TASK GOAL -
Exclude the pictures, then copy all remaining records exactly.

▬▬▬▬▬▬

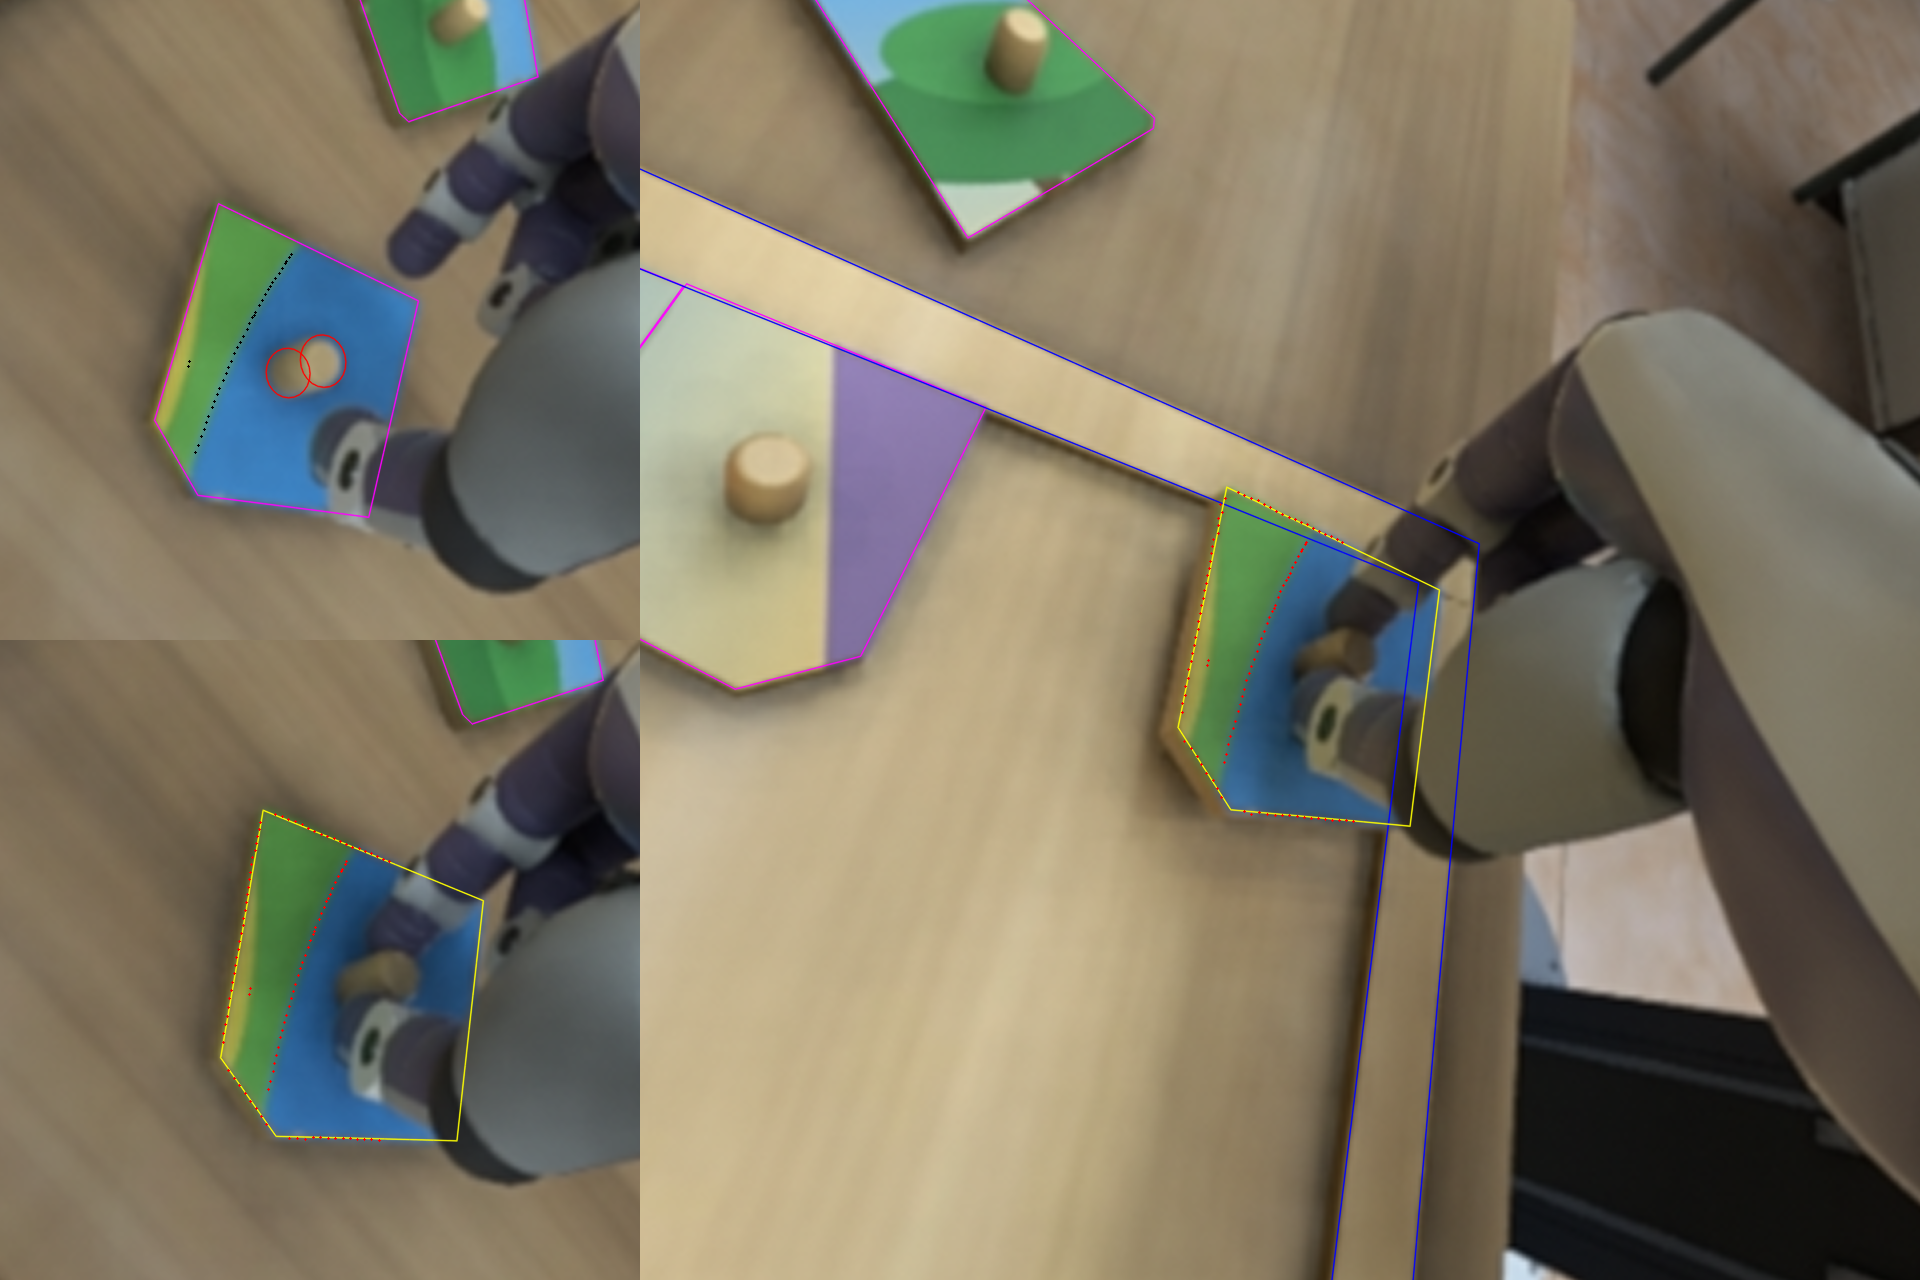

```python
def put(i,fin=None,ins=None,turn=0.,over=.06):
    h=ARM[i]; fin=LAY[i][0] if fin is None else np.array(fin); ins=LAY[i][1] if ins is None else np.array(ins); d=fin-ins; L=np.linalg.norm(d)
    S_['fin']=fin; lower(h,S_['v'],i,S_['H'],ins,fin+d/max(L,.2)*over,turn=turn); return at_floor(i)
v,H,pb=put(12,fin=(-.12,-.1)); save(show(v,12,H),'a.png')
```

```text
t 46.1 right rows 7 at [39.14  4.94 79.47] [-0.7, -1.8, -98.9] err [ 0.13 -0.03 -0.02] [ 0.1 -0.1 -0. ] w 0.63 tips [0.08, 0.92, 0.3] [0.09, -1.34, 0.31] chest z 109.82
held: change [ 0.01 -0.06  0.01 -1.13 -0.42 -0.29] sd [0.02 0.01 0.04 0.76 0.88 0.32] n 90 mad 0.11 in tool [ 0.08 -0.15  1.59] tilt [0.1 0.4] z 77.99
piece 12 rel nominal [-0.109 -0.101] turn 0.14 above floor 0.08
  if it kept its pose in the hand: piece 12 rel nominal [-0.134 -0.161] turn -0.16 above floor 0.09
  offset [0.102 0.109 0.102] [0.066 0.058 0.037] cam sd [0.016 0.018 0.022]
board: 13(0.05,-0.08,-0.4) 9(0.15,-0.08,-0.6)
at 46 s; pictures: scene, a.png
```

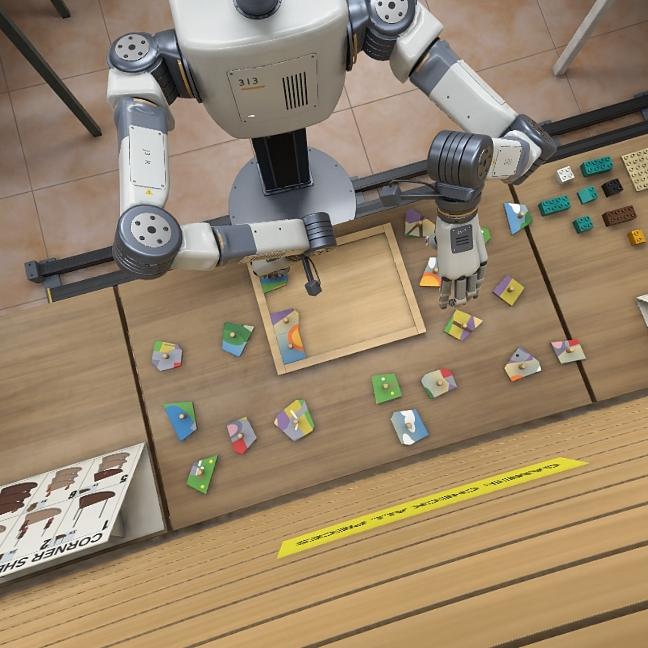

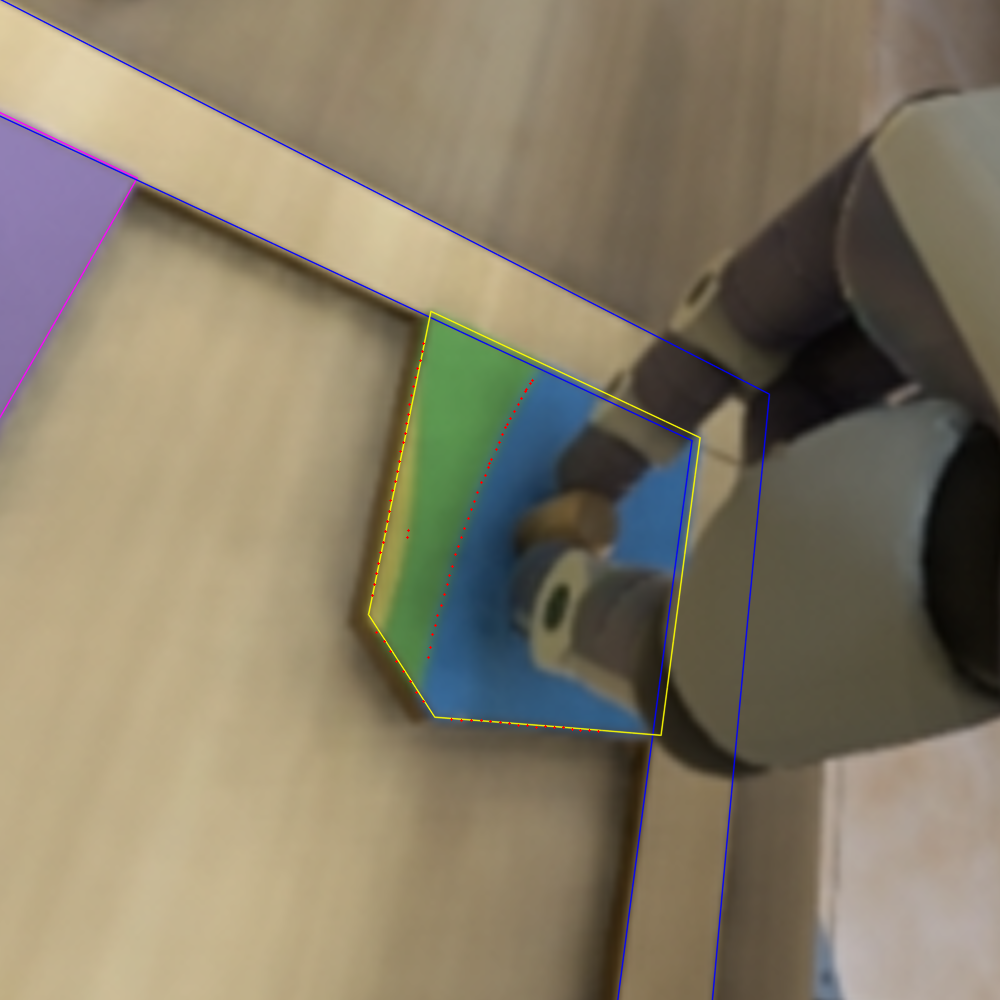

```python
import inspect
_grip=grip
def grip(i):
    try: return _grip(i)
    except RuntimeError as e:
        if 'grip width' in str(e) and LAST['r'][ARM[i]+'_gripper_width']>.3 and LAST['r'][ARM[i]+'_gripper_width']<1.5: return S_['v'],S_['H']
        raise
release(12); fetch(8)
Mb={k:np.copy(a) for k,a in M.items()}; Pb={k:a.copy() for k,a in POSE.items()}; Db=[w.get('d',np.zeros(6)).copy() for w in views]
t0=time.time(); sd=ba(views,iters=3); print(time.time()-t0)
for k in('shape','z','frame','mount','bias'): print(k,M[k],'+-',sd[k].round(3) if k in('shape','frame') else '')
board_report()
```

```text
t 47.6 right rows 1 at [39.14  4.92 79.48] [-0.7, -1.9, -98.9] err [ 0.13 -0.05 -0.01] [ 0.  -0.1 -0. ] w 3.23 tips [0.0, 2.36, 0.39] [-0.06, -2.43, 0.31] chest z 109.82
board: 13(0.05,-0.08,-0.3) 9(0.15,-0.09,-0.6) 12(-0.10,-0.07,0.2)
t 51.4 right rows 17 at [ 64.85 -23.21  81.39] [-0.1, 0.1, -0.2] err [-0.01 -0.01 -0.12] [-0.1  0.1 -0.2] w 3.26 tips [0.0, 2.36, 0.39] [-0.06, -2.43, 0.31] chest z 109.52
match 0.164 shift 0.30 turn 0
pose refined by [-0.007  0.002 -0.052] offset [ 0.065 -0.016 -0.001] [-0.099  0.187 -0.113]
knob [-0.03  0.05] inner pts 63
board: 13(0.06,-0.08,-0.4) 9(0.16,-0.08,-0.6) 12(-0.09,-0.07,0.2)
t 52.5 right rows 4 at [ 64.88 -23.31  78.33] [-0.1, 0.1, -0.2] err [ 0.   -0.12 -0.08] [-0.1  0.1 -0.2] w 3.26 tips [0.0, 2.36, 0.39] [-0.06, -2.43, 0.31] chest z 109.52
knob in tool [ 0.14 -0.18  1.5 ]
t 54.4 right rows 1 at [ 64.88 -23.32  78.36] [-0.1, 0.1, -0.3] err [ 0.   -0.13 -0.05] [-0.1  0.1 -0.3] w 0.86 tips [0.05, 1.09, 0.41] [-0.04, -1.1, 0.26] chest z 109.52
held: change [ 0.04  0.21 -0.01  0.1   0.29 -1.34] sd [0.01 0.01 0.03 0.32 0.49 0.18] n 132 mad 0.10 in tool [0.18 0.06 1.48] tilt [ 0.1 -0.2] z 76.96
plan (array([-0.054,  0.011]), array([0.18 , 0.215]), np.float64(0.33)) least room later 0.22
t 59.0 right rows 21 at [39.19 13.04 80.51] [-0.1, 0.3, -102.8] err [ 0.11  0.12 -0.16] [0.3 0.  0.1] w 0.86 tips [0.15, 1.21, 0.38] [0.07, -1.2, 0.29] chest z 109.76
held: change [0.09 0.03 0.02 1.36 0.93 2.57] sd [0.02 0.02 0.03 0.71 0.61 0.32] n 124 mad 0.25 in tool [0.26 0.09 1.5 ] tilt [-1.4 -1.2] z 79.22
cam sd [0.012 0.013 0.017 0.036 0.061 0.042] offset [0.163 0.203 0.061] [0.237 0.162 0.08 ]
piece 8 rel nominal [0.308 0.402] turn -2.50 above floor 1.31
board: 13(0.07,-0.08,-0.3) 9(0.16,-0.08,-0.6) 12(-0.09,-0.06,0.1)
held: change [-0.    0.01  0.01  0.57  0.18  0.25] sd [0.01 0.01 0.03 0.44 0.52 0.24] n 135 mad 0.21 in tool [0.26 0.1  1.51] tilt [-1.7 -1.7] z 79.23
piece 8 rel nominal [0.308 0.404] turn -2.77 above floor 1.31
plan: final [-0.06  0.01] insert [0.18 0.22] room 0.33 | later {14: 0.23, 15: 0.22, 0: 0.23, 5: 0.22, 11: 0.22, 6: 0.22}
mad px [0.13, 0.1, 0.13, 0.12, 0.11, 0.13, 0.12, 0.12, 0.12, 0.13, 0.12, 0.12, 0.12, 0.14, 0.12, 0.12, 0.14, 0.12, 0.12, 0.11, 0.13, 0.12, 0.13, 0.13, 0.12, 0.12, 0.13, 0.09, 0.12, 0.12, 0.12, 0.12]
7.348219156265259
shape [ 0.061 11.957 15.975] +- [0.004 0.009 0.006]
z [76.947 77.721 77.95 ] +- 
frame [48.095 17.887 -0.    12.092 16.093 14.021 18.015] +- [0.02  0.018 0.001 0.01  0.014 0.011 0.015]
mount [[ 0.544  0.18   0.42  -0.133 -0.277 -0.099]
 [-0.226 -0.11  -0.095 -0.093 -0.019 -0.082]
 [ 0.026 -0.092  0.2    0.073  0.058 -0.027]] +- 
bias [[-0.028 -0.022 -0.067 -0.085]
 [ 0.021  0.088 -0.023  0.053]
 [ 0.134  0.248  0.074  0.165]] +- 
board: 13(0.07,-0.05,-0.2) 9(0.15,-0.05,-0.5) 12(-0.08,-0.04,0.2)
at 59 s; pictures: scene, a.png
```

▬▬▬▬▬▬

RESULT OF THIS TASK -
```python
def put(i,fin=None,ins=None,turn=0.,over=.06):
    h=ARM[i]; fin=LAY[i][0] if fin is None else np.array(fin); ins=LAY[i][1] if ins is None else np.array(ins); d=fin-ins; L=np.linalg.norm(d)
    S_['fin']=fin; lower(h,S_['v'],i,S_['H'],ins,fin+d/max(L,.2)*over,turn=turn); return at_floor(i)
v,H,pb=put(12,fin=(-.12,-.1)); save(show(v,12,H),'a.png')
```

```text
t 46.1 right rows 7 at [39.14  4.94 79.47] [-0.7, -1.8, -98.9] err [ 0.13 -0.03 -0.02] [ 0.1 -0.1 -0. ] w 0.63 tips [0.08, 0.92, 0.3] [0.09, -1.34, 0.31] chest z 109.82
held: change [ 0.01 -0.06  0.01 -1.13 -0.42 -0.29] sd [0.02 0.01 0.04 0.76 0.88 0.32] n 90 mad 0.11 in tool [ 0.08 -0.15  1.59] tilt [0.1 0.4] z 77.99
piece 12 rel nominal [-0.109 -0.101] turn 0.14 above floor 0.08
  if it kept its pose in the hand: piece 12 rel nominal [-0.134 -0.161] turn -0.16 above floor 0.09
  offset [0.102 0.109 0.102] [0.066 0.058 0.037] cam sd [0.016 0.018 0.022]
board: 13(0.05,-0.08,-0.4) 9(0.15,-0.08,-0.6)
at 46 s; pictures: scene, a.png
```



```python
import inspect
_grip=grip
def grip(i):
    try: return _grip(i)
    except RuntimeError as e:
        if 'grip width' in str(e) and LAST['r'][ARM[i]+'_gripper_width']>.3 and LAST['r'][ARM[i]+'_gripper_width']<1.5: return S_['v'],S_['H']
        raise
release(12); fetch(8)
Mb={k:np.copy(a) for k,a in M.items()}; Pb={k:a.copy() for k,a in POSE.items()}; Db=[w.get('d',np.zeros(6)).copy() for w in views]
t0=time.time(); sd=ba(views,iters=3); print(time.time()-t0)
for k in('shape','z','frame','mount','bias'): print(k,M[k],'+-',sd[k].round(3) if k in('shape','frame') else '')
board_report()
```

```text
t 47.6 right rows 1 at [39.14  4.92 79.48] [-0.7, -1.9, -98.9] err [ 0.13 -0.05 -0.01] [ 0.  -0.1 -0. ] w 3.23 tips [0.0, 2.36, 0.39] [-0.06, -2.43, 0.31] chest z 109.82
board: 13(0.05,-0.08,-0.3) 9(0.15,-0.09,-0.6) 12(-0.10,-0.07,0.2)
t 51.4 right rows 17 at [ 64.85 -23.21  81.39] [-0.1, 0.1, -0.2] err [-0.01 -0.01 -0.12] [-0.1  0.1 -0.2] w 3.26 tips [0.0, 2.36, 0.39] [-0.06, -2.43, 0.31] chest z 109.52
match 0.164 shift 0.30 turn 0
pose refined by [-0.007  0.002 -0.052] offset [ 0.065 -0.016 -0.001] [-0.099  0.187 -0.113]
knob [-0.03  0.05] inner pts 63
board: 13(0.06,-0.08,-0.4) 9(0.16,-0.08,-0.6) 12(-0.09,-0.07,0.2)
t 52.5 right rows 4 at [ 64.88 -23.31  78.33] [-0.1, 0.1, -0.2] err [ 0.   -0.12 -0.08] [-0.1  0.1 -0.2] w 3.26 tips [0.0, 2.36, 0.39] [-0.06, -2.43, 0.31] chest z 109.52
knob in tool [ 0.14 -0.18  1.5 ]
t 54.4 right rows 1 at [ 64.88 -23.32  78.36] [-0.1, 0.1, -0.3] err [ 0.   -0.13 -0.05] [-0.1  0.1 -0.3] w 0.86 tips [0.05, 1.09, 0.41] [-0.04, -1.1, 0.26] chest z 109.52
held: change [ 0.04  0.21 -0.01  0.1   0.29 -1.34] sd [0.01 0.01 0.03 0.32 0.49 0.18] n 132 mad 0.10 in tool [0.18 0.06 1.48] tilt [ 0.1 -0.2] z 76.96
plan (array([-0.054,  0.011]), array([0.18 , 0.215]), np.float64(0.33)) least room later 0.22
t 59.0 right rows 21 at [39.19 13.04 80.51] [-0.1, 0.3, -102.8] err [ 0.11  0.12 -0.16] [0.3 0.  0.1] w 0.86 tips [0.15, 1.21, 0.38] [0.07, -1.2, 0.29] chest z 109.76
held: change [0.09 0.03 0.02 1.36 0.93 2.57] sd [0.02 0.02 0.03 0.71 0.61 0.32] n 124 mad 0.25 in tool [0.26 0.09 1.5 ] tilt [-1.4 -1.2] z 79.22
cam sd [0.012 0.013 0.017 0.036 0.061 0.042] offset [0.163 0.203 0.061] [0.237 0.162 0.08 ]
piece 8 rel nominal [0.308 0.402] turn -2.50 above floor 1.31
board: 13(0.07,-0.08,-0.3) 9(0.16,-0.08,-0.6) 12(-0.09,-0.06,0.1)
held: change [-0.    0.01  0.01  0.57  0.18  0.25] sd [0.01 0.01 0.03 0.44 0.52 0.24] n 135 mad 0.21 in tool [0.26 0.1  1.51] tilt [-1.7 -1.7] z 79.23
piece 8 rel nominal [0.308 0.404] turn -2.77 above floor 1.31
plan: final [-0.06  0.01] insert [0.18 0.22] room 0.33 | later {14: 0.23, 15: 0.22, 0: 0.23, 5: 0.22, 11: 0.22, 6: 0.22}
mad px [0.13, 0.1, 0.13, 0.12, 0.11, 0.13, 0.12, 0.12, 0.12, 0.13, 0.12, 0.12, 0.12, 0.14, 0.12, 0.12, 0.14, 0.12, 0.12, 0.11, 0.13, 0.12, 0.13, 0.13, 0.12, 0.12, 0.13, 0.09, 0.12, 0.12, 0.12, 0.12]
7.348219156265259
shape [ 0.061 11.957 15.975] +- [0.004 0.009 0.006]
z [76.947 77.721 77.95 ] +- 
frame [48.095 17.887 -0.    12.092 16.093 14.021 18.015] +- [0.02  0.018 0.001 0.01  0.014 0.011 0.015]
mount [[ 0.544  0.18   0.42  -0.133 -0.277 -0.099]
 [-0.226 -0.11  -0.095 -0.093 -0.019 -0.082]
 [ 0.026 -0.092  0.2    0.073  0.058 -0.027]] +- 
bias [[-0.028 -0.022 -0.067 -0.085]
 [ 0.021  0.088 -0.023  0.053]
 [ 0.134  0.248  0.074  0.165]] +- 
board: 13(0.07,-0.05,-0.2) 9(0.15,-0.05,-0.5) 12(-0.08,-0.04,0.2)
at 59 s; pictures: scene, a.png
```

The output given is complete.